Direct weight editing for persistent memory—MEMIT meets LoRA consolidation with null-space math.

Strengths

•Rigorous neuroscience grounding (complementary learning systems theory, not just RAG heuristics)
•Solves a hard constraint: identifies sharp phase transition at 13-14 facts on 8B model, not gradual decay
•Novel insight on alignment tax (RLHF suppresses injected knowledge) with measured inverse scaling across model sizes

Weaknesses

•Severe capacity ceiling (30 facts on 70B requires 4 sleep cycles; real-world workflows often need 100+)
•Requires H100s for competitive models; MacBook M3 maxes out at 15 facts with 0.60 recall

Post Description

I built a system that gives LLMs persistent memory from conversations — not through RAG or databases, but by editing the model's actual weights. The knowledge lives in the parameters. The context window is empty.

During wake, facts from conversation are injected directly into MLP weights via MEMIT (a single forward pass, instant recall). During sleep, the system audits which memories degraded, refreshes them with null-space constraints (guaranteeing orthogonality to working memories), then progressively transfers knowledge into LoRA — like biological memory consolidation from hippocampus to neocortex.

The key problem was a hard capacity ceiling: the 8B model sustains 0.92 recall up to 13 facts, then crashes to 0.57 at fact 14 — a sharp phase transition, not gradual decay. And LoRA consolidation was blocked by what I call the "alignment tax": RLHF training fights back against injected knowledge (37% recall loss on 8B from a single LoRA pass).
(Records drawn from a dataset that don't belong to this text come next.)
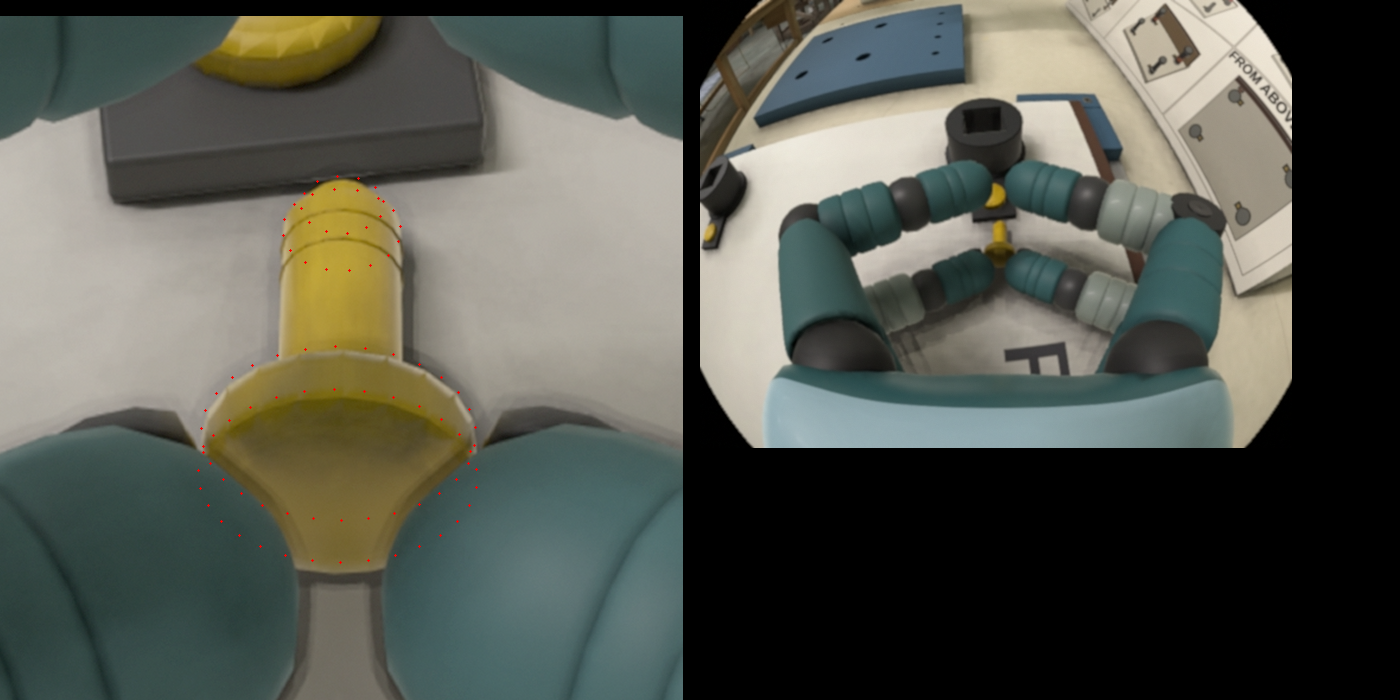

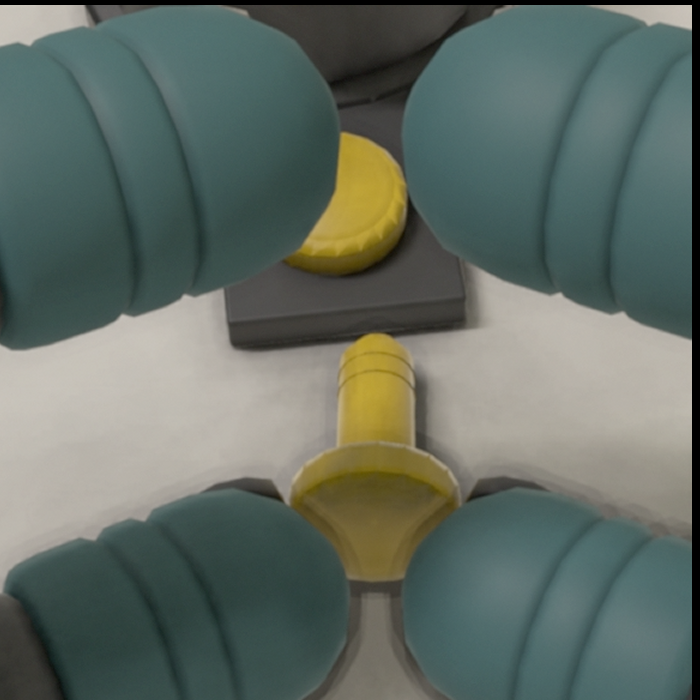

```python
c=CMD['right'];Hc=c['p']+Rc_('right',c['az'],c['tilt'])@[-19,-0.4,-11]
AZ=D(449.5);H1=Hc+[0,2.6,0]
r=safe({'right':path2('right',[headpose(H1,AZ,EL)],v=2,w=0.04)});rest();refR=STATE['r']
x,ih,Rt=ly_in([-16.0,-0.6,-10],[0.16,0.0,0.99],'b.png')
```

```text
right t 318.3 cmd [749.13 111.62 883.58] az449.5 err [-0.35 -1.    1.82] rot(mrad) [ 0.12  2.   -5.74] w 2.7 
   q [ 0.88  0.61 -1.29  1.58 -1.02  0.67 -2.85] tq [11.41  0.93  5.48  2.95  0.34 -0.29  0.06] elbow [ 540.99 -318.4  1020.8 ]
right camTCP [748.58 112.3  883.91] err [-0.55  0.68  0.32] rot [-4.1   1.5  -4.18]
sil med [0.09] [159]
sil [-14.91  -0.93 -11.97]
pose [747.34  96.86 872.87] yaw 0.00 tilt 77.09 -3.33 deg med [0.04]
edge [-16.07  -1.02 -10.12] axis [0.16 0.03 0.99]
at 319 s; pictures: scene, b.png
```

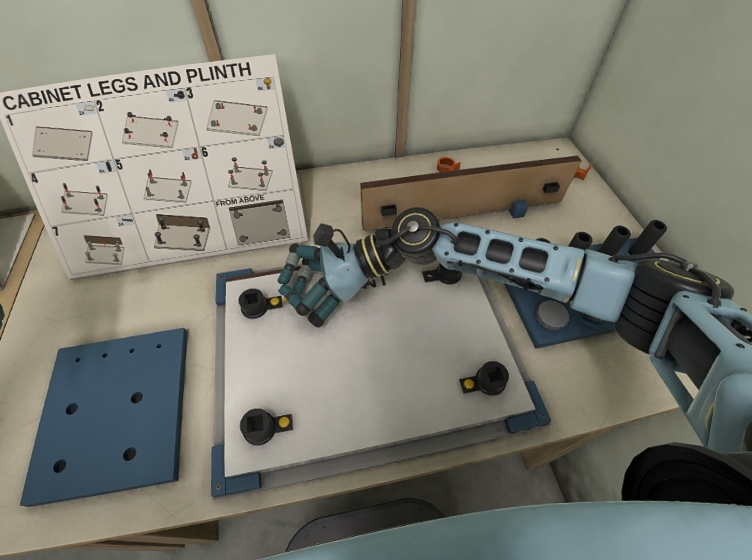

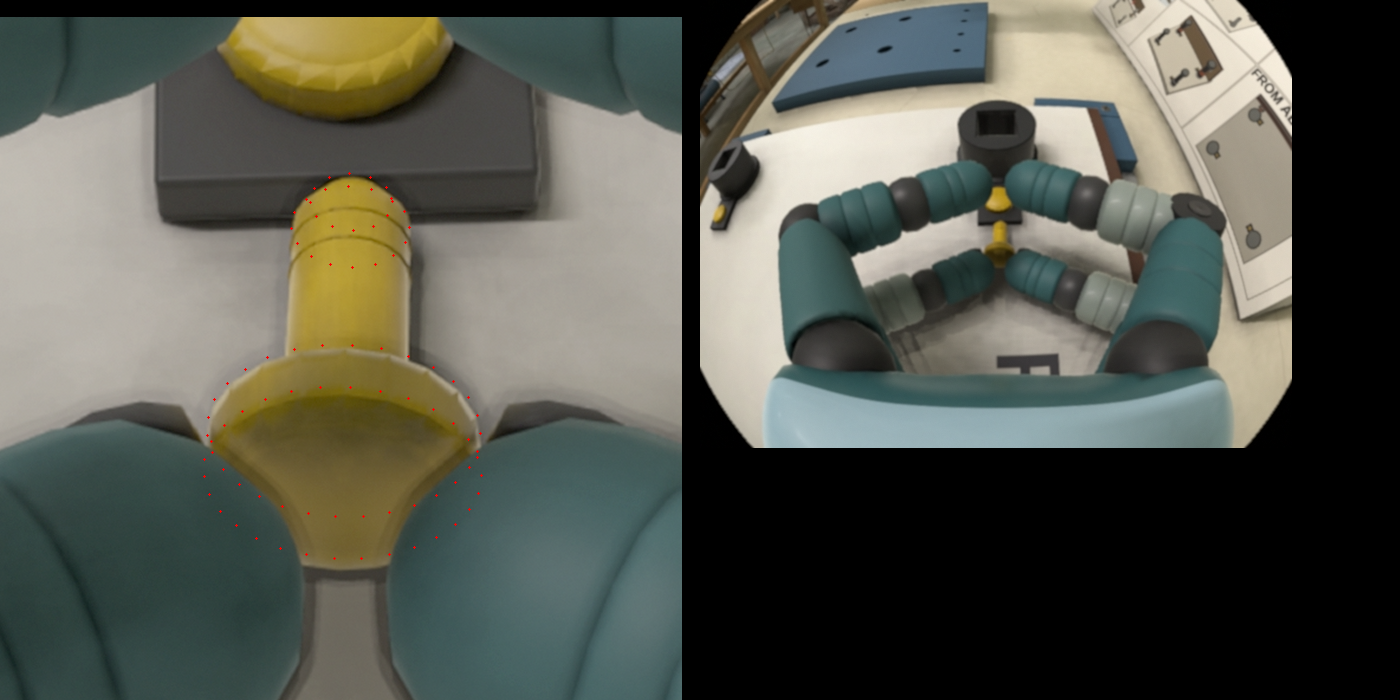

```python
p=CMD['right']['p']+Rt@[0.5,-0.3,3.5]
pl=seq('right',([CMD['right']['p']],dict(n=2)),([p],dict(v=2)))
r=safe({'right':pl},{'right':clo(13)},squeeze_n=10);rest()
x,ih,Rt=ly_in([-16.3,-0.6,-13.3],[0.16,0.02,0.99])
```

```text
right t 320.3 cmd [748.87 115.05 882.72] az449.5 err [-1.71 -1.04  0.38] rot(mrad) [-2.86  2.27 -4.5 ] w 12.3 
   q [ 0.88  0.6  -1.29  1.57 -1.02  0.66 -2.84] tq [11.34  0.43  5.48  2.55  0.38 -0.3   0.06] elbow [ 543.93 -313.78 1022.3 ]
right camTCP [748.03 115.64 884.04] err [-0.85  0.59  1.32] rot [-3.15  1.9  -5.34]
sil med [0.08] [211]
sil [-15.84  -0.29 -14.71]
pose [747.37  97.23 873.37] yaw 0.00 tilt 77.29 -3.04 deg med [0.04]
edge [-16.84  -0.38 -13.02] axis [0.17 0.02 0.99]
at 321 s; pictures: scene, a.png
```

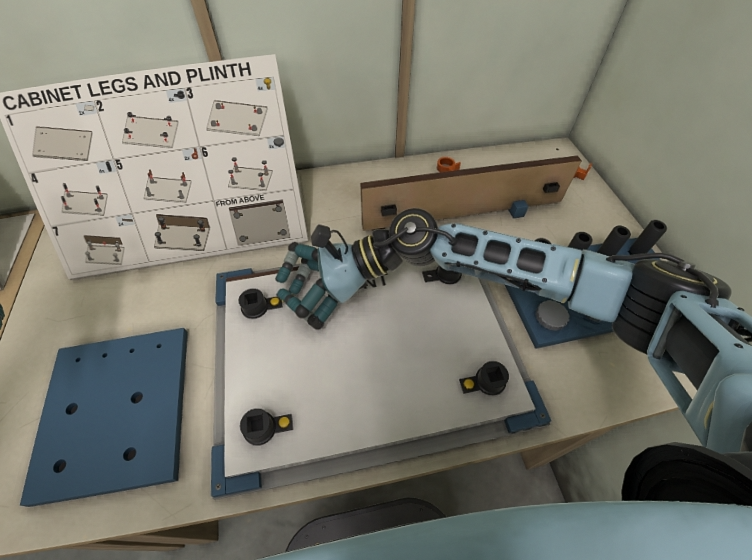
The fix: per-fact graduated consolidation. Each fact independently tracks its own stage and advances only when LoRA proves it absorbed that specific fact. A dissolution schedule (1.0 → 0.5 → 0.1 → 0.0) gradually removes the MEMIT edit as LoRA takes over. And cumulative fusing — training each cycle on the already-fused model — reduces the alignment tax from catastrophic to negligible (starting loss drops 2.91 → 0.62 by cycle 2).

Results on Llama 3.1 8B (4-bit, 2×H100): - 100% advancement rate at 5/10/15/20 facts - 1.00 chat recall at all scales - MEMIT edits dissolve on schedule, making the buffer renewable - Effective lifetime capacity: unbounded

There's also a biological curiosity: individual facts consolidate at different rates. One synthetic fact ("Aria lives in Portland") is consistently the hardest across very run — some memories are just harder to absorb, same as in biological systems.

6 papers documenting the full journey from initial LoRA prototype to this result: https://doi.org/10.5281/zenodo.18779159

Built with: Python, PyTorch, PEFT, BitsAndBytes, Llama 3.1. Runs on MacBook Air (3B) or H100 (8B/70B).